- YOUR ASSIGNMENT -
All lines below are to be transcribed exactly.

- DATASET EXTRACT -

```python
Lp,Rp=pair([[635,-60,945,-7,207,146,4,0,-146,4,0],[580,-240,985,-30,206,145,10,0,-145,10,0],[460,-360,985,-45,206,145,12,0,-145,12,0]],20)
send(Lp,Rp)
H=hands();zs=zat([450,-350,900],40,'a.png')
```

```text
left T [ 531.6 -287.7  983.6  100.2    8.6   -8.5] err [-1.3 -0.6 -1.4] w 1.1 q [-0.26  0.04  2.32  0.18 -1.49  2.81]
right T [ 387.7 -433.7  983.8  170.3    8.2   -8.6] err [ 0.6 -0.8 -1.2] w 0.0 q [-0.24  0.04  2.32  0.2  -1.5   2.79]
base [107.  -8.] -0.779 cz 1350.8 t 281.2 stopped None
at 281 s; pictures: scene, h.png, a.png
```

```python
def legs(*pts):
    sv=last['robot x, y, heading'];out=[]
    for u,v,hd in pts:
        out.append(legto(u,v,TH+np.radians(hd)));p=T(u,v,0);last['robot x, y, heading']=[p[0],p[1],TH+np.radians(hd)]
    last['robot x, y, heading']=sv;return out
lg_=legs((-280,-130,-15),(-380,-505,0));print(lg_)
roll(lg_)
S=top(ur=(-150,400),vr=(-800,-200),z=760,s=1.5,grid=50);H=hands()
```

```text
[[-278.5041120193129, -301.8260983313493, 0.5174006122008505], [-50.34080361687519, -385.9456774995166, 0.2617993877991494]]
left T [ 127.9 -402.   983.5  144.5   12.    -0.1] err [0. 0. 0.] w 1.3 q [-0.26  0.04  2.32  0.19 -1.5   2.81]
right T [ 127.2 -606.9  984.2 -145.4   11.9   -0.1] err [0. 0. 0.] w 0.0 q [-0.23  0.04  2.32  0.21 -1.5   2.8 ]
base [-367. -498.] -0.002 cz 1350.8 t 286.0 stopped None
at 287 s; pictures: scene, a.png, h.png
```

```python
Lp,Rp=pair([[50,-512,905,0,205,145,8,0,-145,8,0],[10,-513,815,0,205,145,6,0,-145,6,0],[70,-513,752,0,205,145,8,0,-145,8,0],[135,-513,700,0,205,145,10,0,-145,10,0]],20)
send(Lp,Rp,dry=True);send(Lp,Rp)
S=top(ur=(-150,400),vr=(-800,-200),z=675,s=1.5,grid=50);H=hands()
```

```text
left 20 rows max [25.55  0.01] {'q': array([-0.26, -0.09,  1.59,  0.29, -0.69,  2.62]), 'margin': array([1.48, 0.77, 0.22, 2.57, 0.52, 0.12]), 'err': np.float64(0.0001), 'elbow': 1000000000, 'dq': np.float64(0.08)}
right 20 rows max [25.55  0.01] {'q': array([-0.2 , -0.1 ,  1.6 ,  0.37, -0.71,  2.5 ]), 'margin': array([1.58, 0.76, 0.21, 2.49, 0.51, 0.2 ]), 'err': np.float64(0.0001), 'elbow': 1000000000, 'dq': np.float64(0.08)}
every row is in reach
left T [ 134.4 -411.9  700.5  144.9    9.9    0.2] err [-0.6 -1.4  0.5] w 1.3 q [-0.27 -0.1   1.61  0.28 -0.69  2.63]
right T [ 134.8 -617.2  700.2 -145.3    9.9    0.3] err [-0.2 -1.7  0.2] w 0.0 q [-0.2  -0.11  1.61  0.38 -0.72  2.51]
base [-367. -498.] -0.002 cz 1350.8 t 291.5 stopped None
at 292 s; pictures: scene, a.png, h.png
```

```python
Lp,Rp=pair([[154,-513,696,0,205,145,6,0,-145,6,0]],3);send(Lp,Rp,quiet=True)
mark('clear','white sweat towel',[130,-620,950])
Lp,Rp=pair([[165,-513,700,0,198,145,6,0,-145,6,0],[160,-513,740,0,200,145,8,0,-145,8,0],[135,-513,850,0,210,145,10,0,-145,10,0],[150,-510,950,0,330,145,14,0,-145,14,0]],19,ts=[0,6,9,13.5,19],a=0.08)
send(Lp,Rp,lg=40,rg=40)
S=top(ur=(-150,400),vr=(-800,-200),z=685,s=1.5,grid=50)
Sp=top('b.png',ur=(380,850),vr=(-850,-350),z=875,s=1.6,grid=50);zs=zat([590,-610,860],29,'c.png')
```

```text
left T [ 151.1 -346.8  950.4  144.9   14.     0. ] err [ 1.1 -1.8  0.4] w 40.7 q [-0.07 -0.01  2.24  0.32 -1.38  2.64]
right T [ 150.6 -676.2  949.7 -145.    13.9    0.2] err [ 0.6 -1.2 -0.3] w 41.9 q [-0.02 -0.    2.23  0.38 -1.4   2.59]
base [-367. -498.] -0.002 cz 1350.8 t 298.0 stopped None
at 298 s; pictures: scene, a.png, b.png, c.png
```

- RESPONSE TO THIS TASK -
```python
Lp,Rp=pair([[635,-60,945,-7,207,146,4,0,-146,4,0],[580,-240,985,-30,206,145,10,0,-145,10,0],[460,-360,985,-45,206,145,12,0,-145,12,0]],20)
send(Lp,Rp)
H=hands();zs=zat([450,-350,900],40,'a.png')
```

```text
left T [ 531.6 -287.7  983.6  100.2    8.6   -8.5] err [-1.3 -0.6 -1.4] w 1.1 q [-0.26  0.04  2.32  0.18 -1.49  2.81]
right T [ 387.7 -433.7  983.8  170.3    8.2   -8.6] err [ 0.6 -0.8 -1.2] w 0.0 q [-0.24  0.04  2.32  0.2  -1.5   2.79]
base [107.  -8.] -0.779 cz 1350.8 t 281.2 stopped None
at 281 s; pictures: scene, h.png, a.png
```

```python
def legs(*pts):
    sv=last['robot x, y, heading'];out=[]
    for u,v,hd in pts:
        out.append(legto(u,v,TH+np.radians(hd)));p=T(u,v,0);last['robot x, y, heading']=[p[0],p[1],TH+np.radians(hd)]
    last['robot x, y, heading']=sv;return out
lg_=legs((-280,-130,-15),(-380,-505,0));print(lg_)
roll(lg_)
S=top(ur=(-150,400),vr=(-800,-200),z=760,s=1.5,grid=50);H=hands()
```

```text
[[-278.5041120193129, -301.8260983313493, 0.5174006122008505], [-50.34080361687519, -385.9456774995166, 0.2617993877991494]]
left T [ 127.9 -402.   983.5  144.5   12.    -0.1] err [0. 0. 0.] w 1.3 q [-0.26  0.04  2.32  0.19 -1.5   2.81]
right T [ 127.2 -606.9  984.2 -145.4   11.9   -0.1] err [0. 0. 0.] w 0.0 q [-0.23  0.04  2.32  0.21 -1.5   2.8 ]
base [-367. -498.] -0.002 cz 1350.8 t 286.0 stopped None
at 287 s; pictures: scene, a.png, h.png
```

```python
Lp,Rp=pair([[50,-512,905,0,205,145,8,0,-145,8,0],[10,-513,815,0,205,145,6,0,-145,6,0],[70,-513,752,0,205,145,8,0,-145,8,0],[135,-513,700,0,205,145,10,0,-145,10,0]],20)
send(Lp,Rp,dry=True);send(Lp,Rp)
S=top(ur=(-150,400),vr=(-800,-200),z=675,s=1.5,grid=50);H=hands()
```

```text
left 20 rows max [25.55  0.01] {'q': array([-0.26, -0.09,  1.59,  0.29, -0.69,  2.62]), 'margin': array([1.48, 0.77, 0.22, 2.57, 0.52, 0.12]), 'err': np.float64(0.0001), 'elbow': 1000000000, 'dq': np.float64(0.08)}
right 20 rows max [25.55  0.01] {'q': array([-0.2 , -0.1 ,  1.6 ,  0.37, -0.71,  2.5 ]), 'margin': array([1.58, 0.76, 0.21, 2.49, 0.51, 0.2 ]), 'err': np.float64(0.0001), 'elbow': 1000000000, 'dq': np.float64(0.08)}
every row is in reach
left T [ 134.4 -411.9  700.5  144.9    9.9    0.2] err [-0.6 -1.4  0.5] w 1.3 q [-0.27 -0.1   1.61  0.28 -0.69  2.63]
right T [ 134.8 -617.2  700.2 -145.3    9.9    0.3] err [-0.2 -1.7  0.2] w 0.0 q [-0.2  -0.11  1.61  0.38 -0.72  2.51]
base [-367. -498.] -0.002 cz 1350.8 t 291.5 stopped None
at 292 s; pictures: scene, a.png, h.png
```

```python
Lp,Rp=pair([[154,-513,696,0,205,145,6,0,-145,6,0]],3);send(Lp,Rp,quiet=True)
mark('clear','white sweat towel',[130,-620,950])
Lp,Rp=pair([[165,-513,700,0,198,145,6,0,-145,6,0],[160,-513,740,0,200,145,8,0,-145,8,0],[135,-513,850,0,210,145,10,0,-145,10,0],[150,-510,950,0,330,145,14,0,-145,14,0]],19,ts=[0,6,9,13.5,19],a=0.08)
send(Lp,Rp,lg=40,rg=40)
S=top(ur=(-150,400),vr=(-800,-200),z=685,s=1.5,grid=50)
Sp=top('b.png',ur=(380,850),vr=(-850,-350),z=875,s=1.6,grid=50);zs=zat([590,-610,860],29,'c.png')
```

```text
left T [ 151.1 -346.8  950.4  144.9   14.     0. ] err [ 1.1 -1.8  0.4] w 40.7 q [-0.07 -0.01  2.24  0.32 -1.38  2.64]
right T [ 150.6 -676.2  949.7 -145.    13.9    0.2] err [ 0.6 -1.2 -0.3] w 41.9 q [-0.02 -0.    2.23  0.38 -1.4   2.59]
base [-367. -498.] -0.002 cz 1350.8 t 298.0 stopped None
at 298 s; pictures: scene, a.png, b.png, c.png
```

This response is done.